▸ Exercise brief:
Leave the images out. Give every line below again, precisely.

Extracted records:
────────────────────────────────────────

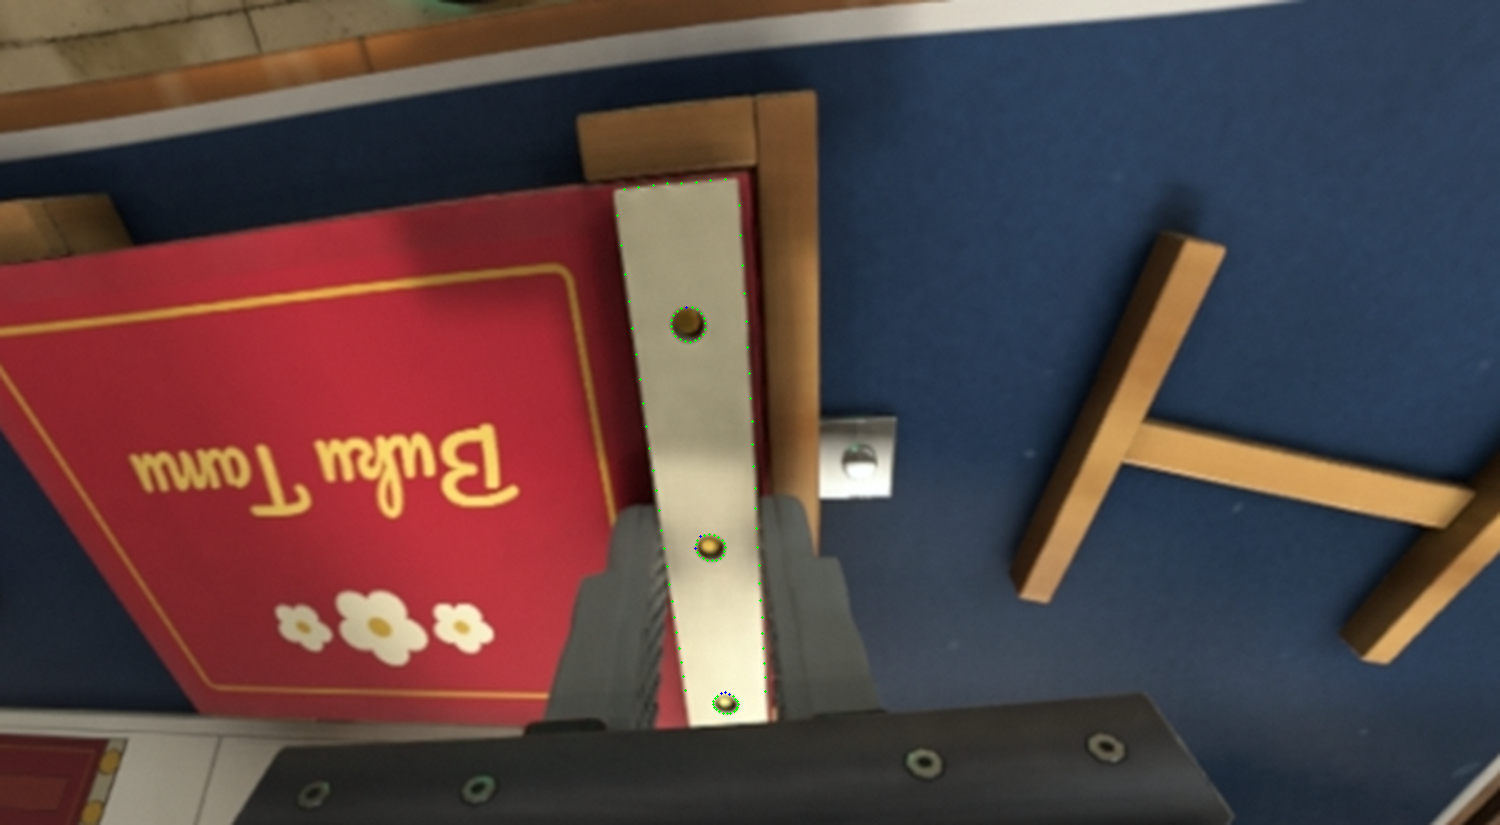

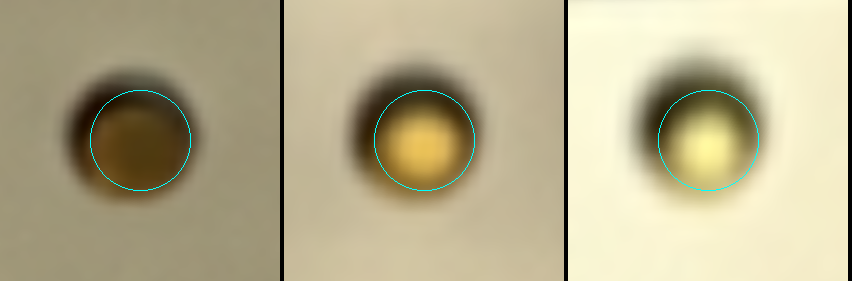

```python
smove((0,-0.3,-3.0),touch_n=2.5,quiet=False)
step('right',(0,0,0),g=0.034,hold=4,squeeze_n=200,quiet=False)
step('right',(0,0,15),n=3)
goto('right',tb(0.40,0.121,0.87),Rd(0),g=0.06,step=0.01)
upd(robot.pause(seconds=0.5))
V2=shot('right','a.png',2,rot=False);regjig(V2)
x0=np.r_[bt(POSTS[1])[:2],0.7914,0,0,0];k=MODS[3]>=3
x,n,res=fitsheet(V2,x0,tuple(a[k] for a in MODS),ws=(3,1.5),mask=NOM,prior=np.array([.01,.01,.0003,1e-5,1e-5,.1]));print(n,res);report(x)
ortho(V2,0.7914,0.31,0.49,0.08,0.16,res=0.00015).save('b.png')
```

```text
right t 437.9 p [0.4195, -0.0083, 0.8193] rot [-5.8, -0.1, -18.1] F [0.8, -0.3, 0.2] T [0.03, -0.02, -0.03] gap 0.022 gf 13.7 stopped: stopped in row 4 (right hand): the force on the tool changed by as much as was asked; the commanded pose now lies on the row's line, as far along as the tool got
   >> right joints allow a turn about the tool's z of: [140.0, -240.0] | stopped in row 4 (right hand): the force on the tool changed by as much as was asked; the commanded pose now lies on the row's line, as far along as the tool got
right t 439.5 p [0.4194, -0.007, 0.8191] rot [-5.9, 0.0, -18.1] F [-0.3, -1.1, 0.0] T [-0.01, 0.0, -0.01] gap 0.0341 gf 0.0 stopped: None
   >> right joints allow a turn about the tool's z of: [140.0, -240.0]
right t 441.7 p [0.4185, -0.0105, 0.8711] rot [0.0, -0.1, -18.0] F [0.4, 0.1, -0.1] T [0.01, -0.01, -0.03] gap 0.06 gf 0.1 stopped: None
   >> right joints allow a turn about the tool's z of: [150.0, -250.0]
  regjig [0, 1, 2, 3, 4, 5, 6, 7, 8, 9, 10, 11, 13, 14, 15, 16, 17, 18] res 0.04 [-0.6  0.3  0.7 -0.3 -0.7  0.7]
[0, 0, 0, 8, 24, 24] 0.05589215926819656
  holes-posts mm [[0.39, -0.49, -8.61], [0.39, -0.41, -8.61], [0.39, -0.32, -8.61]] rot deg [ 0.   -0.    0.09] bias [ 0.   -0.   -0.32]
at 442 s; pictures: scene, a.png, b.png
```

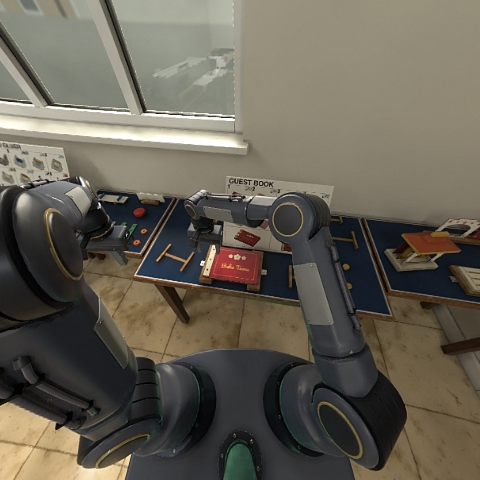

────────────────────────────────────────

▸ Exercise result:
```python
smove((0,-0.3,-3.0),touch_n=2.5,quiet=False)
step('right',(0,0,0),g=0.034,hold=4,squeeze_n=200,quiet=False)
step('right',(0,0,15),n=3)
goto('right',tb(0.40,0.121,0.87),Rd(0),g=0.06,step=0.01)
upd(robot.pause(seconds=0.5))
V2=shot('right','a.png',2,rot=False);regjig(V2)
x0=np.r_[bt(POSTS[1])[:2],0.7914,0,0,0];k=MODS[3]>=3
x,n,res=fitsheet(V2,x0,tuple(a[k] for a in MODS),ws=(3,1.5),mask=NOM,prior=np.array([.01,.01,.0003,1e-5,1e-5,.1]));print(n,res);report(x)
ortho(V2,0.7914,0.31,0.49,0.08,0.16,res=0.00015).save('b.png')
```

```text
right t 437.9 p [0.4195, -0.0083, 0.8193] rot [-5.8, -0.1, -18.1] F [0.8, -0.3, 0.2] T [0.03, -0.02, -0.03] gap 0.022 gf 13.7 stopped: stopped in row 4 (right hand): the force on the tool changed by as much as was asked; the commanded pose now lies on the row's line, as far along as the tool got
   >> right joints allow a turn about the tool's z of: [140.0, -240.0] | stopped in row 4 (right hand): the force on the tool changed by as much as was asked; the commanded pose now lies on the row's line, as far along as the tool got
right t 439.5 p [0.4194, -0.007, 0.8191] rot [-5.9, 0.0, -18.1] F [-0.3, -1.1, 0.0] T [-0.01, 0.0, -0.01] gap 0.0341 gf 0.0 stopped: None
   >> right joints allow a turn about the tool's z of: [140.0, -240.0]
right t 441.7 p [0.4185, -0.0105, 0.8711] rot [0.0, -0.1, -18.0] F [0.4, 0.1, -0.1] T [0.01, -0.01, -0.03] gap 0.06 gf 0.1 stopped: None
   >> right joints allow a turn about the tool's z of: [150.0, -250.0]
  regjig [0, 1, 2, 3, 4, 5, 6, 7, 8, 9, 10, 11, 13, 14, 15, 16, 17, 18] res 0.04 [-0.6  0.3  0.7 -0.3 -0.7  0.7]
[0, 0, 0, 8, 24, 24] 0.05589215926819656
  holes-posts mm [[0.39, -0.49, -8.61], [0.39, -0.41, -8.61], [0.39, -0.32, -8.61]] rot deg [ 0.   -0.    0.09] bias [ 0.   -0.   -0.32]
at 442 s; pictures: scene, a.png, b.png
```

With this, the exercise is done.